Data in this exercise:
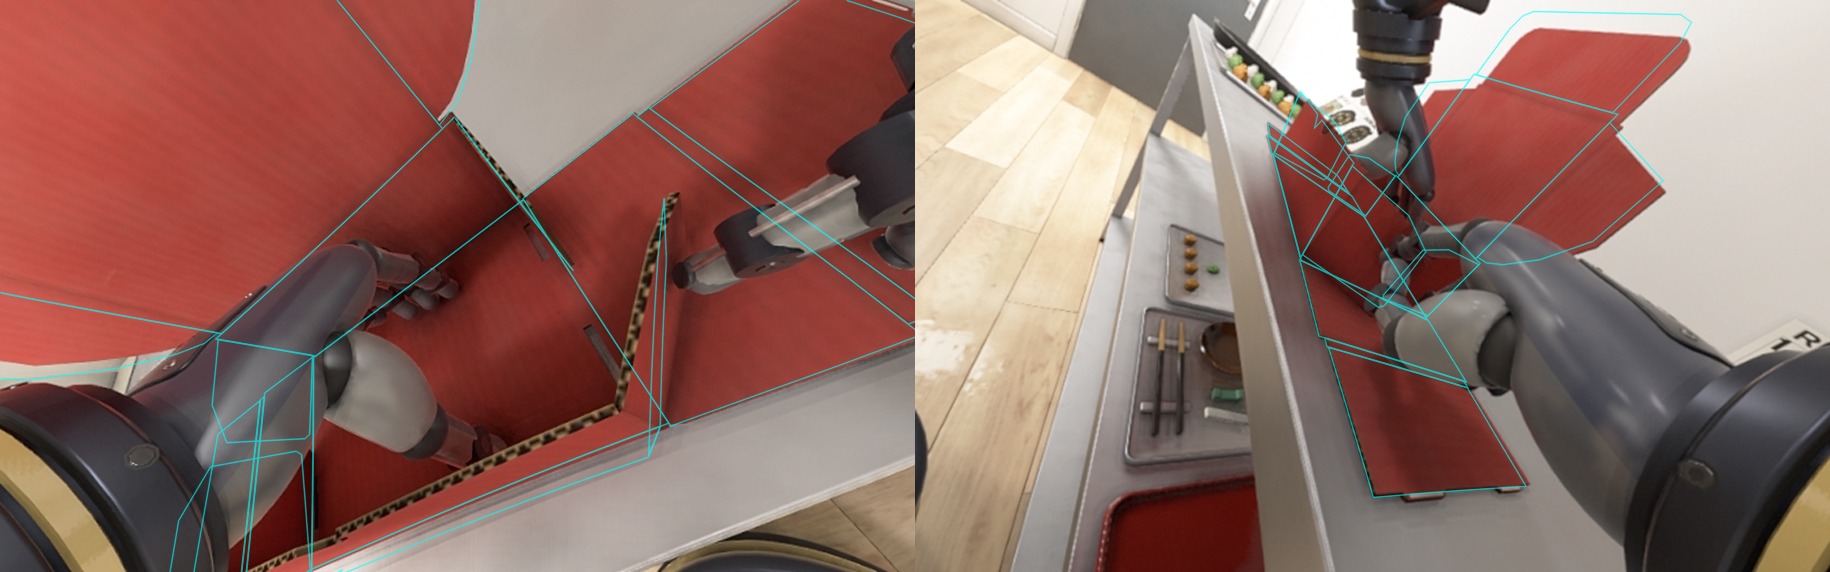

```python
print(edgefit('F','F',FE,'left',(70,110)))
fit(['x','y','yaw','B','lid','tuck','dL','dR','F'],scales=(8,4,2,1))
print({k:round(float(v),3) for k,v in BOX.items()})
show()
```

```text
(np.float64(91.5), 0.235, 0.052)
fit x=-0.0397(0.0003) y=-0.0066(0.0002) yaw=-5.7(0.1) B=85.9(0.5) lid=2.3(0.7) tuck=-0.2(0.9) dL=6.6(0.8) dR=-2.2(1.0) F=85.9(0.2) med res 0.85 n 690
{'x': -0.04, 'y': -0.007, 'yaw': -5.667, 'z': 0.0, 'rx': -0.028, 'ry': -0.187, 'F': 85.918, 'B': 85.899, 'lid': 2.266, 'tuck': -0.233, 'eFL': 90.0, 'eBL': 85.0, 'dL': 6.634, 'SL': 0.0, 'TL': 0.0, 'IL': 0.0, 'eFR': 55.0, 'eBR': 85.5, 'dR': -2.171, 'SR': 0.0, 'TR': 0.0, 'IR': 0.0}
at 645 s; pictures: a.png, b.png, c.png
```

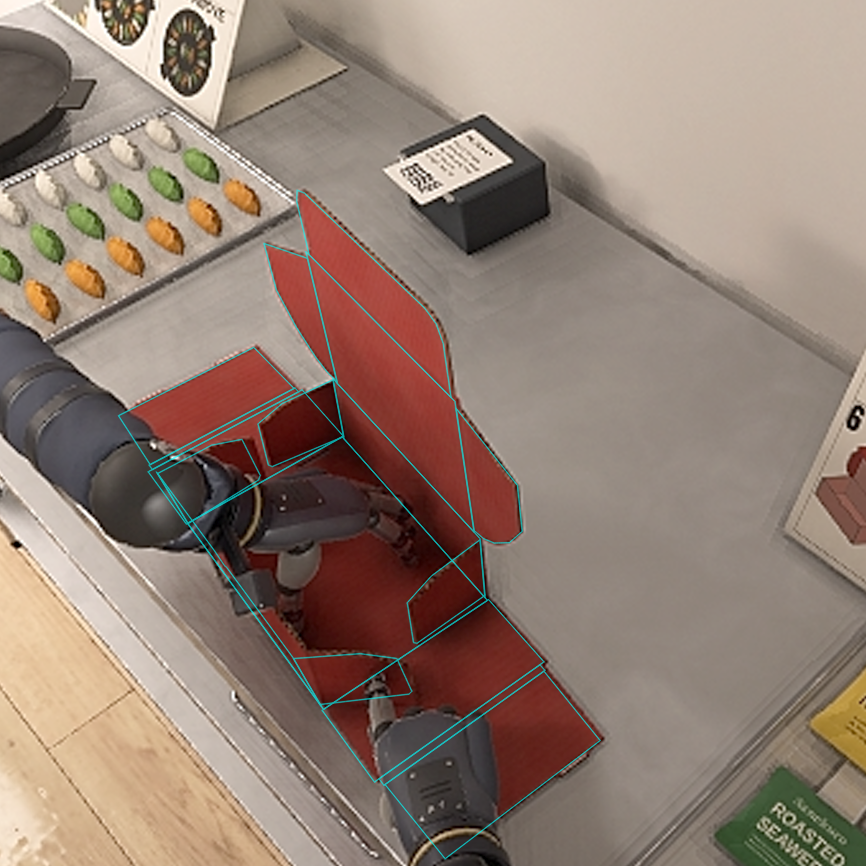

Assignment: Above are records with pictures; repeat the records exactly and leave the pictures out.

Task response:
```python
print(edgefit('F','F',FE,'left',(70,110)))
fit(['x','y','yaw','B','lid','tuck','dL','dR','F'],scales=(8,4,2,1))
print({k:round(float(v),3) for k,v in BOX.items()})
show()
```

```text
(np.float64(91.5), 0.235, 0.052)
fit x=-0.0397(0.0003) y=-0.0066(0.0002) yaw=-5.7(0.1) B=85.9(0.5) lid=2.3(0.7) tuck=-0.2(0.9) dL=6.6(0.8) dR=-2.2(1.0) F=85.9(0.2) med res 0.85 n 690
{'x': -0.04, 'y': -0.007, 'yaw': -5.667, 'z': 0.0, 'rx': -0.028, 'ry': -0.187, 'F': 85.918, 'B': 85.899, 'lid': 2.266, 'tuck': -0.233, 'eFL': 90.0, 'eBL': 85.0, 'dL': 6.634, 'SL': 0.0, 'TL': 0.0, 'IL': 0.0, 'eFR': 55.0, 'eBR': 85.5, 'dR': -2.171, 'SR': 0.0, 'TR': 0.0, 'IR': 0.0}
at 645 s; pictures: a.png, b.png, c.png
```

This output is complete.